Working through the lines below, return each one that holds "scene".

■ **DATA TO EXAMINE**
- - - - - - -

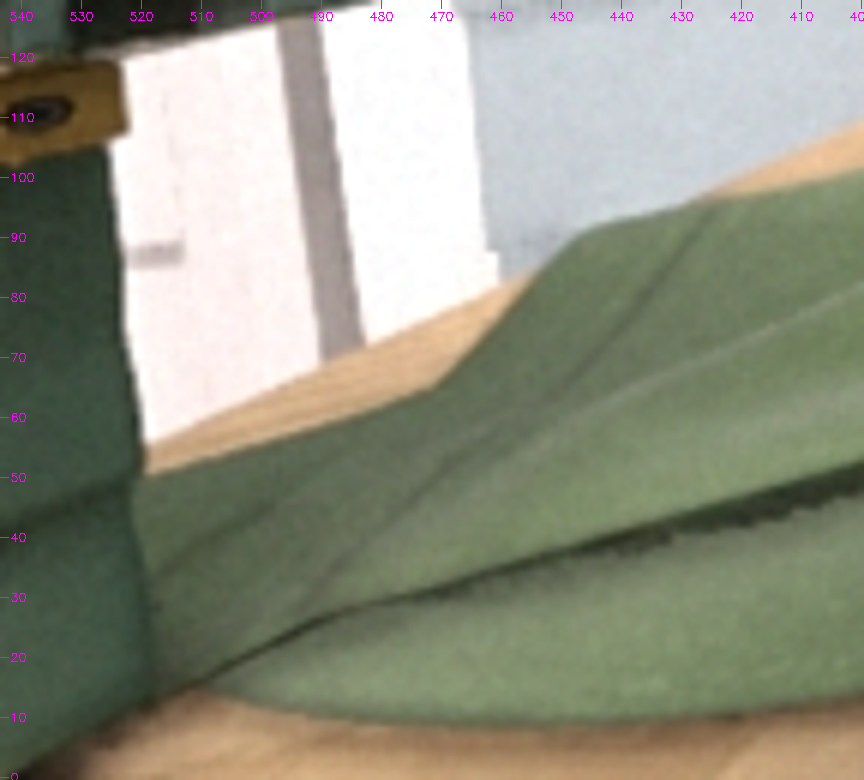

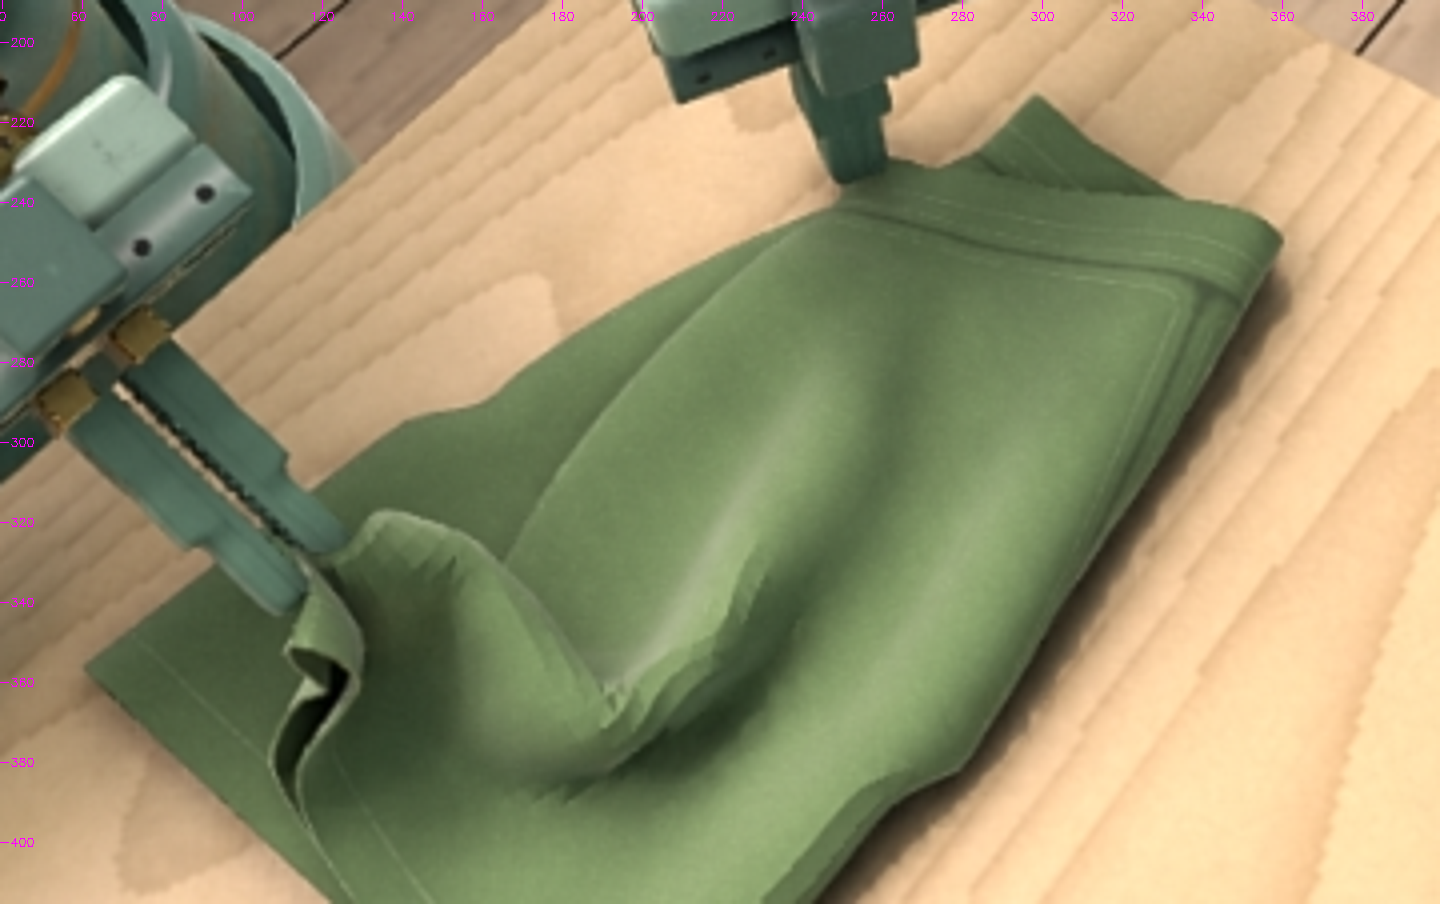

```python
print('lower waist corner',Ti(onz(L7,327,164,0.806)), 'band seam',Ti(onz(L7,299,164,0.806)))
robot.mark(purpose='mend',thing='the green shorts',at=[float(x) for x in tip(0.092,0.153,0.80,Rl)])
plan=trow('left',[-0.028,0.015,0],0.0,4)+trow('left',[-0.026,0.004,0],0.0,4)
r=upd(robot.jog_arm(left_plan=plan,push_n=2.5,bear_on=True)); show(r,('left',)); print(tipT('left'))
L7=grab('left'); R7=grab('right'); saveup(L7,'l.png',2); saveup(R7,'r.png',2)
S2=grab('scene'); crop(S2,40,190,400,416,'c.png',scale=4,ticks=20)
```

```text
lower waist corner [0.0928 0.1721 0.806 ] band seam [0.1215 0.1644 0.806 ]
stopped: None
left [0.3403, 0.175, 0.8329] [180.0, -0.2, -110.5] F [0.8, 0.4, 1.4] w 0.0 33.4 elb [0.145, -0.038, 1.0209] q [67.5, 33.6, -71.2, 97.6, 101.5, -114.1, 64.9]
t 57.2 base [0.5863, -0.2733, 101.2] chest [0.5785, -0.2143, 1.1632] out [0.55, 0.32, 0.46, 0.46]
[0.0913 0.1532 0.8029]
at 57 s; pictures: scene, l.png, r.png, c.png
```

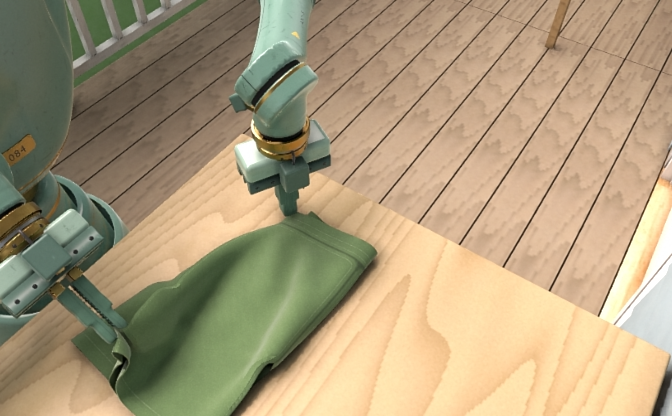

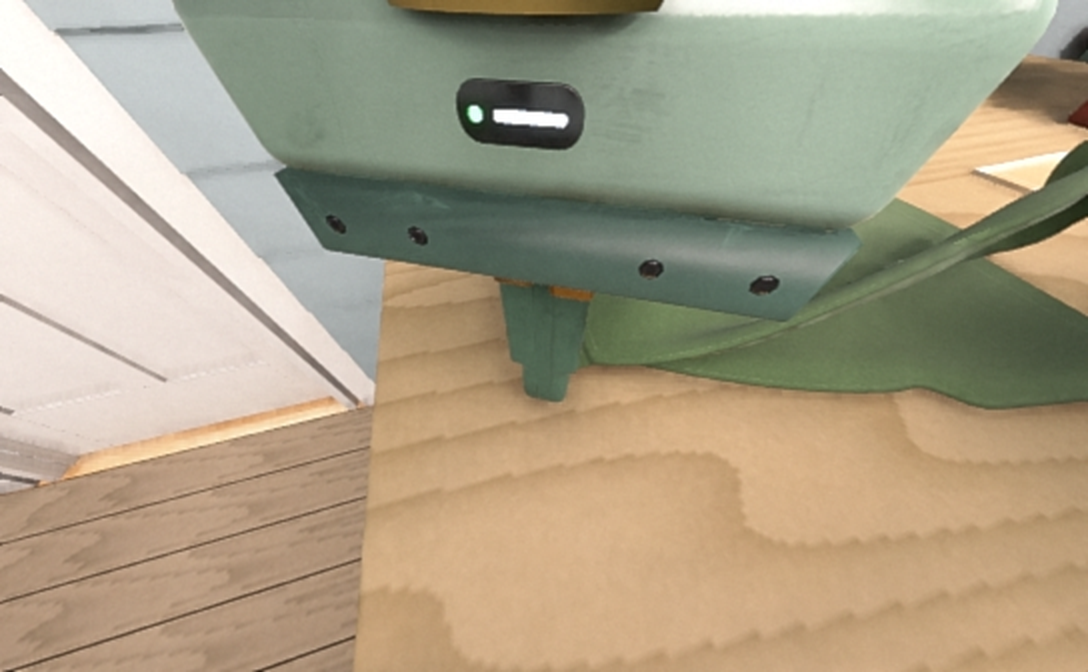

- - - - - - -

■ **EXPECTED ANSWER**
S2=grab('scene'); crop(S2,40,190,400,416,'c.png',scale=4,ticks=20)
at 57 s; pictures: scene, l.png, r.png, c.png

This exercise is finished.